Università degli Studi del Molise Commissione Europea Training of National Judges in EU Competition Law Autorità garante della concorrenza e del mercato Consiglio Superiore della Magistratura Scuola Superiore della Magistratura

Il private enforcement degli aiuti di Stato: l’action plan e le novità del 2012

Il giudice nazionale svolge un ruolo fondamentale nella verifica degli obblighi di notifica alla Commissione europea degli aiuti in capo agli Stati membri.

L’art. 108(3), ultimo periodo, TFUE, infatti, vieta allo Stato membro di dare esecuzione a qualunque forma di aiuto, prima che la procedura di autorizzazione dinanzi alla Commissione europea abbia condotto ad una decisione finale (c.d. obbligo di standstill). Si tratta di una disposizione munita di effetto diretto, idonea a creare diritti e obblighi in capo ai singoli, che li possono fare valere dinanzi ai giudici nazionali. Ne deriva che i giudici degli Stati membri dell’Unione, in ragione della sola violazione dell’art. 108(3) TFUE, hanno il potere di ordinare la sospensione e il recupero degli aiuti illegalmente concessi.

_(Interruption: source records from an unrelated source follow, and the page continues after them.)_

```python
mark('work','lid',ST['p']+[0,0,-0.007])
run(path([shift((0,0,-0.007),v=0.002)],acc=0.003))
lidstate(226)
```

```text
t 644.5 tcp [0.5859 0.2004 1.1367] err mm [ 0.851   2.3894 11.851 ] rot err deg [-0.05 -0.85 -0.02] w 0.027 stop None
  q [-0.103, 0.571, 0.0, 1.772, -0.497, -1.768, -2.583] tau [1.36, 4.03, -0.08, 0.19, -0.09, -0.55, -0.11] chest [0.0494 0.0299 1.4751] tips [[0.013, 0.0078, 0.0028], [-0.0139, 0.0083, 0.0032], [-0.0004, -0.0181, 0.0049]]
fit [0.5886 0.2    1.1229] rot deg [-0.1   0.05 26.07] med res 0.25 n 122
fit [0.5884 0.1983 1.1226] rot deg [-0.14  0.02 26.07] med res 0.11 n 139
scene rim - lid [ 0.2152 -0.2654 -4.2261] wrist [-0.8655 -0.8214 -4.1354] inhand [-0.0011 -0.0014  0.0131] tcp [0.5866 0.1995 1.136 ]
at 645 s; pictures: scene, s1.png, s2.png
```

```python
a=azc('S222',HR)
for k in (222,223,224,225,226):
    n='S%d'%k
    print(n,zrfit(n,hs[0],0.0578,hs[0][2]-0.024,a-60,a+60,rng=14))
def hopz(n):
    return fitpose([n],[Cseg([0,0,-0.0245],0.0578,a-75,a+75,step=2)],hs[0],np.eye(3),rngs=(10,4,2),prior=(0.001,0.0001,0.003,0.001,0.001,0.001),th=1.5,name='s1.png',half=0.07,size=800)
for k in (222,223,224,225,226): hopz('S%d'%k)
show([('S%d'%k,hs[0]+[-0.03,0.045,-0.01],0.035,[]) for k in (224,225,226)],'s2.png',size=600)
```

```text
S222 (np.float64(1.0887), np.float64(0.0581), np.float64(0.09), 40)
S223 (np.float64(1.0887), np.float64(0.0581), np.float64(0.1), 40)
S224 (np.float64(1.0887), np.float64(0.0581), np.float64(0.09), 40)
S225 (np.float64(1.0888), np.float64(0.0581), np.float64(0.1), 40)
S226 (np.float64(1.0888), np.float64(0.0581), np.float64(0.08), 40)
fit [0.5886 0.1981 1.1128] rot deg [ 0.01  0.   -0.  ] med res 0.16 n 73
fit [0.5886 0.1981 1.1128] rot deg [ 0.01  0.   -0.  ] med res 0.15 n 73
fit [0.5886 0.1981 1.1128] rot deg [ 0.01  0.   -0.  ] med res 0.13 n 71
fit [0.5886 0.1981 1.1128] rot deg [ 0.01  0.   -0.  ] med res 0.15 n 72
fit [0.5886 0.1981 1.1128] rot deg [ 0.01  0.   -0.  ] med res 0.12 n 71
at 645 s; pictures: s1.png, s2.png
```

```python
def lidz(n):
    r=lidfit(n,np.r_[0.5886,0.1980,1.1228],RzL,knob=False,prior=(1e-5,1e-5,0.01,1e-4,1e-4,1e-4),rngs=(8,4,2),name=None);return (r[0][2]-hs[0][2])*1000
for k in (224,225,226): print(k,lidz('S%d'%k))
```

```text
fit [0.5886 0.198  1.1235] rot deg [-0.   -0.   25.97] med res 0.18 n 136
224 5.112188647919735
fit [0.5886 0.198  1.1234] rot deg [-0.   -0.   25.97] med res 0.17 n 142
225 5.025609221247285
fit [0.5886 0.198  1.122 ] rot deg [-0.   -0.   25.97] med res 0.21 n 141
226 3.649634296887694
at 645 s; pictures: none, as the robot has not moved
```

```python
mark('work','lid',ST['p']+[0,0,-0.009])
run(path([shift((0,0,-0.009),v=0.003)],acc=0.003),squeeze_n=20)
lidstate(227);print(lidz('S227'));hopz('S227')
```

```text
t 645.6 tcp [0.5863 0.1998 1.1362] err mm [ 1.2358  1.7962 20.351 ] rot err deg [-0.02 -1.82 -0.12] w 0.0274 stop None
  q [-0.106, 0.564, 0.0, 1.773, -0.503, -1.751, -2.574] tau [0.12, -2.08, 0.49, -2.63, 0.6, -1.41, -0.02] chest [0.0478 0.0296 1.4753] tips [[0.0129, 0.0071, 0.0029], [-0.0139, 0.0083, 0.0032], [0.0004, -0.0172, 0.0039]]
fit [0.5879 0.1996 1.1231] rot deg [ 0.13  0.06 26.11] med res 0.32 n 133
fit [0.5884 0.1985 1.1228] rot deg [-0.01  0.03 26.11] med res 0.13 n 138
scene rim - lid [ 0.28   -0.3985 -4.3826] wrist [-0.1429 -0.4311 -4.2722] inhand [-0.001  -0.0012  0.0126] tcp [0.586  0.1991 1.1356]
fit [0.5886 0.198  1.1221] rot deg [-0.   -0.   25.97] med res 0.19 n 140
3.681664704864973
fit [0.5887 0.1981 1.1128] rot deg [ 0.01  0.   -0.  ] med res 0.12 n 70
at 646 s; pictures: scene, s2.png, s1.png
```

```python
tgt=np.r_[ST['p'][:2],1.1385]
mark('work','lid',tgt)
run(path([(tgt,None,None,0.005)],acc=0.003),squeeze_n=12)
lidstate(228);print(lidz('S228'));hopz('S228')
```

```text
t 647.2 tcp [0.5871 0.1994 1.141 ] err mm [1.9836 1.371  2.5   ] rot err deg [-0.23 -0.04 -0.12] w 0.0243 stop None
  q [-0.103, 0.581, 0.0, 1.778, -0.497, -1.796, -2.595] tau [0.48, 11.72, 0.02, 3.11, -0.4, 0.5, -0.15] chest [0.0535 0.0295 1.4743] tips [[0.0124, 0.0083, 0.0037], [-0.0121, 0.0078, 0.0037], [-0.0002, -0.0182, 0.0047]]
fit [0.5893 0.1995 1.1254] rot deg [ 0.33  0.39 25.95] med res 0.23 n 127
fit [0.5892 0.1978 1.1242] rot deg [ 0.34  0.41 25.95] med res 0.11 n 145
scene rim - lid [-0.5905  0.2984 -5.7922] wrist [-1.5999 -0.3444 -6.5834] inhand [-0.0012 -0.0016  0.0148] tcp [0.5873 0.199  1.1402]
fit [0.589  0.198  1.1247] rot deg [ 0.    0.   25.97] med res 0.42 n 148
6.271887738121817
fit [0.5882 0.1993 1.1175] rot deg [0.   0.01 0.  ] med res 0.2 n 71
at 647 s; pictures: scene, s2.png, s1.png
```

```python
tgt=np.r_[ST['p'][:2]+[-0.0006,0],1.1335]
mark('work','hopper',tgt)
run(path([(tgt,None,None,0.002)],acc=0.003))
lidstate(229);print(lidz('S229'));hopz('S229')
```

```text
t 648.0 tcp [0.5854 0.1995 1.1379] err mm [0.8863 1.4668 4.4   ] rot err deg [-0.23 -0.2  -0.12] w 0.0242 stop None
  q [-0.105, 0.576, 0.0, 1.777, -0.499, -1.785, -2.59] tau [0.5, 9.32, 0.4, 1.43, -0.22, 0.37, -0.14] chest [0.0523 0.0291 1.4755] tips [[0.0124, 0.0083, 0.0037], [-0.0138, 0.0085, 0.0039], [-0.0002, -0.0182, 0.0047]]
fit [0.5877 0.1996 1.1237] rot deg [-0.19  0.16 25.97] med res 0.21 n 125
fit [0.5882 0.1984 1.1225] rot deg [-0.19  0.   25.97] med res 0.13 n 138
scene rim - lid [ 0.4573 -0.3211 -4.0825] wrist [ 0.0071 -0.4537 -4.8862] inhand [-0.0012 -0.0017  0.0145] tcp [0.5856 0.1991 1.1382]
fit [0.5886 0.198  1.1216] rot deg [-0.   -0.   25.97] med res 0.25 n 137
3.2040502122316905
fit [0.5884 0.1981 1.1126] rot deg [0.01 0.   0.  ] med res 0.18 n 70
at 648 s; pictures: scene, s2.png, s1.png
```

La Voce indaga il rapporto tra l’azione della Commissione e quella dei giudici nazionali nel contesto dell’applicazione delle norme in materia di aiuti di Stato e si sofferma, in particolare, sulle iniziative della prima volte a promuovere e a sviluppare le azioni intentate negli ordinamenti nazionali dai concorrenti e dai terzi interessati lesi dalla concessione dell’aiuto.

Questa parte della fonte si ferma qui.